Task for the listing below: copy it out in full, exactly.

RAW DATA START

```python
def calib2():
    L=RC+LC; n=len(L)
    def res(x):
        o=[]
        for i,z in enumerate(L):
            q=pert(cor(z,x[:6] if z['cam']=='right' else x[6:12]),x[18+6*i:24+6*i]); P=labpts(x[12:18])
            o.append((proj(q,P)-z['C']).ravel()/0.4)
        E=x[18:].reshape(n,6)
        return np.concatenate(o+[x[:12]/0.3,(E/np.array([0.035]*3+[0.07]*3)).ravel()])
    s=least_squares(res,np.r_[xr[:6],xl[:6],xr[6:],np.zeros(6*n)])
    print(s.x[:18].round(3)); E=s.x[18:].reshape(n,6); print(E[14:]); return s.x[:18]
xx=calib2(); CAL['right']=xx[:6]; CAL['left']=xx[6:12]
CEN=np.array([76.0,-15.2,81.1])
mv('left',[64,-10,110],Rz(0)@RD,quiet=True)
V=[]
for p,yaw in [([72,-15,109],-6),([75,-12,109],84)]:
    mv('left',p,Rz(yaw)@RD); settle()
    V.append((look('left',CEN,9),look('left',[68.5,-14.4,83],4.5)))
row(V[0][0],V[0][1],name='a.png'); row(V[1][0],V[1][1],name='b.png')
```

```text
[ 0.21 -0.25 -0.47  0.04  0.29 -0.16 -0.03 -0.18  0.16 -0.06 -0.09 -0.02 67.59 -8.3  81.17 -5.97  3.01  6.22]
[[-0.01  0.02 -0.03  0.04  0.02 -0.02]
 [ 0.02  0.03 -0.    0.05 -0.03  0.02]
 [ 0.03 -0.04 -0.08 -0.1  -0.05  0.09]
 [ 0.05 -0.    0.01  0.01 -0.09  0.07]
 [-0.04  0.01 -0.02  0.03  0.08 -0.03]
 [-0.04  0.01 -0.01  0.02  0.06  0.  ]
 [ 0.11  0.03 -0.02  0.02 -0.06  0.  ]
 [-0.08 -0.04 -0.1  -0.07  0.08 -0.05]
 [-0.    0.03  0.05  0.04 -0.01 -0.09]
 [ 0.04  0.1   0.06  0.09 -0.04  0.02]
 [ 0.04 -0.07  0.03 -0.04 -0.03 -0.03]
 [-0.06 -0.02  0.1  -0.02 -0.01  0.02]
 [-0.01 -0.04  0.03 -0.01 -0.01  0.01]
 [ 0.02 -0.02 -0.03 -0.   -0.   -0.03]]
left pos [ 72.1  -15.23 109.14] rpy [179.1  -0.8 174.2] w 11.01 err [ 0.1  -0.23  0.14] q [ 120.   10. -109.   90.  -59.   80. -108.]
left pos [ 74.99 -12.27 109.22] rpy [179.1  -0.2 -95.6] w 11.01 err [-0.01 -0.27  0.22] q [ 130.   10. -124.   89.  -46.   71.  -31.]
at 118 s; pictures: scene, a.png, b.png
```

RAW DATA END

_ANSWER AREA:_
```python
def calib2():
    L=RC+LC; n=len(L)
    def res(x):
        o=[]
        for i,z in enumerate(L):
            q=pert(cor(z,x[:6] if z['cam']=='right' else x[6:12]),x[18+6*i:24+6*i]); P=labpts(x[12:18])
            o.append((proj(q,P)-z['C']).ravel()/0.4)
        E=x[18:].reshape(n,6)
        return np.concatenate(o+[x[:12]/0.3,(E/np.array([0.035]*3+[0.07]*3)).ravel()])
    s=least_squares(res,np.r_[xr[:6],xl[:6],xr[6:],np.zeros(6*n)])
    print(s.x[:18].round(3)); E=s.x[18:].reshape(n,6); print(E[14:]); return s.x[:18]
xx=calib2(); CAL['right']=xx[:6]; CAL['left']=xx[6:12]
CEN=np.array([76.0,-15.2,81.1])
mv('left',[64,-10,110],Rz(0)@RD,quiet=True)
V=[]
for p,yaw in [([72,-15,109],-6),([75,-12,109],84)]:
    mv('left',p,Rz(yaw)@RD); settle()
    V.append((look('left',CEN,9),look('left',[68.5,-14.4,83],4.5)))
row(V[0][0],V[0][1],name='a.png'); row(V[1][0],V[1][1],name='b.png')
```

```text
[ 0.21 -0.25 -0.47  0.04  0.29 -0.16 -0.03 -0.18  0.16 -0.06 -0.09 -0.02 67.59 -8.3  81.17 -5.97  3.01  6.22]
[[-0.01  0.02 -0.03  0.04  0.02 -0.02]
 [ 0.02  0.03 -0.    0.05 -0.03  0.02]
 [ 0.03 -0.04 -0.08 -0.1  -0.05  0.09]
 [ 0.05 -0.    0.01  0.01 -0.09  0.07]
 [-0.04  0.01 -0.02  0.03  0.08 -0.03]
 [-0.04  0.01 -0.01  0.02  0.06  0.  ]
 [ 0.11  0.03 -0.02  0.02 -0.06  0.  ]
 [-0.08 -0.04 -0.1  -0.07  0.08 -0.05]
 [-0.    0.03  0.05  0.04 -0.01 -0.09]
 [ 0.04  0.1   0.06  0.09 -0.04  0.02]
 [ 0.04 -0.07  0.03 -0.04 -0.03 -0.03]
 [-0.06 -0.02  0.1  -0.02 -0.01  0.02]
 [-0.01 -0.04  0.03 -0.01 -0.01  0.01]
 [ 0.02 -0.02 -0.03 -0.   -0.   -0.03]]
left pos [ 72.1  -15.23 109.14] rpy [179.1  -0.8 174.2] w 11.01 err [ 0.1  -0.23  0.14] q [ 120.   10. -109.   90.  -59.   80. -108.]
left pos [ 74.99 -12.27 109.22] rpy [179.1  -0.2 -95.6] w 11.01 err [-0.01 -0.27  0.22] q [ 130.   10. -124.   89.  -46.   71.  -31.]
at 118 s; pictures: scene, a.png, b.png
```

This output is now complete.